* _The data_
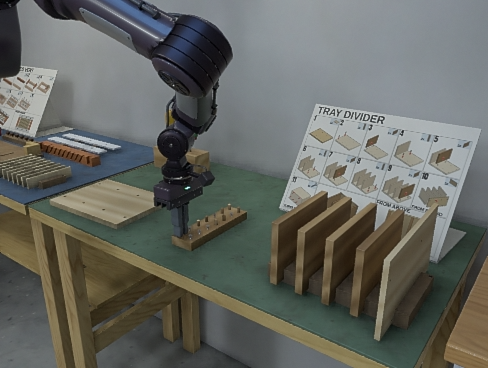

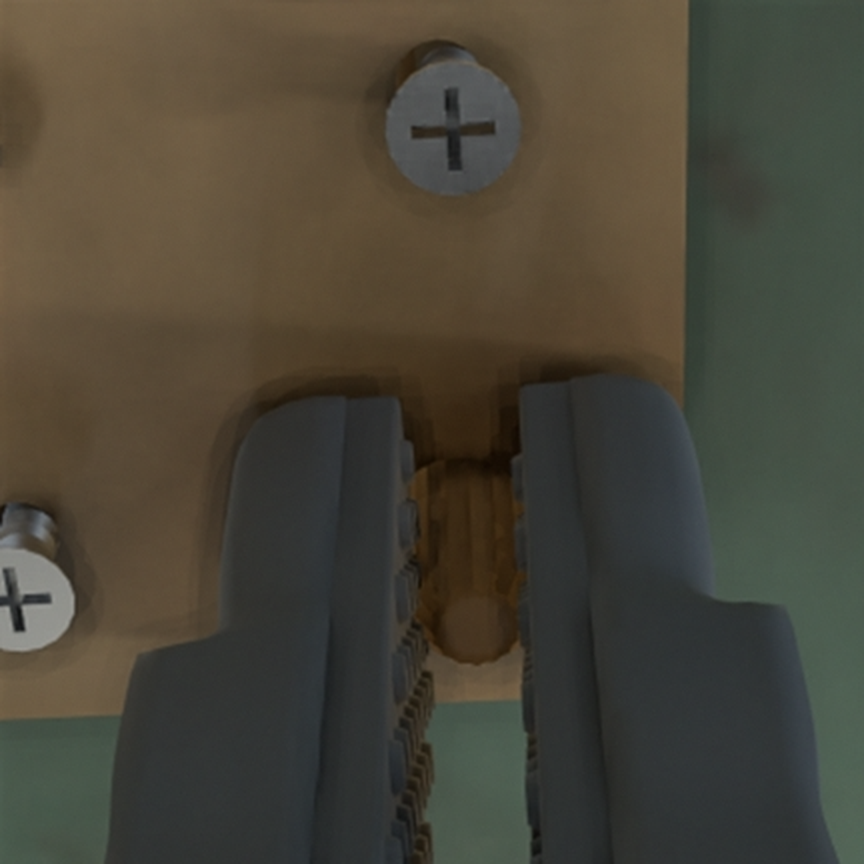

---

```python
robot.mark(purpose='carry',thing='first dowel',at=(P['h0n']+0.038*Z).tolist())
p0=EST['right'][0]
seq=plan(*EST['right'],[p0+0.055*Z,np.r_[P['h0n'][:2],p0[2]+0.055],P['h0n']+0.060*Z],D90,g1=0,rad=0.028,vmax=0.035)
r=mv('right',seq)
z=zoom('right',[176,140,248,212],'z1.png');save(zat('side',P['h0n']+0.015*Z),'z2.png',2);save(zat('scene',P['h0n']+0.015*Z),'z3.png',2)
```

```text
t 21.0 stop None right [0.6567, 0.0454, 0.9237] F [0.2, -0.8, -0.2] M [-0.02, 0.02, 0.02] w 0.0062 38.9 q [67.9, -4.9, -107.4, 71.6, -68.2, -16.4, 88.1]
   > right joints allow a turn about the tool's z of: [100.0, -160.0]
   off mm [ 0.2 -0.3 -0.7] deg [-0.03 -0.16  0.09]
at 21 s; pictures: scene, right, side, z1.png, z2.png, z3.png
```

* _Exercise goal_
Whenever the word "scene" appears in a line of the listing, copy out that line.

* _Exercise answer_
z=zoom('right',[176,140,248,212],'z1.png');save(zat('side',P['h0n']+0.015*Z),'z2.png',2);save(zat('scene',P['h0n']+0.015*Z),'z3.png',2)
at 21 s; pictures: scene, right, side, z1.png, z2.png, z3.png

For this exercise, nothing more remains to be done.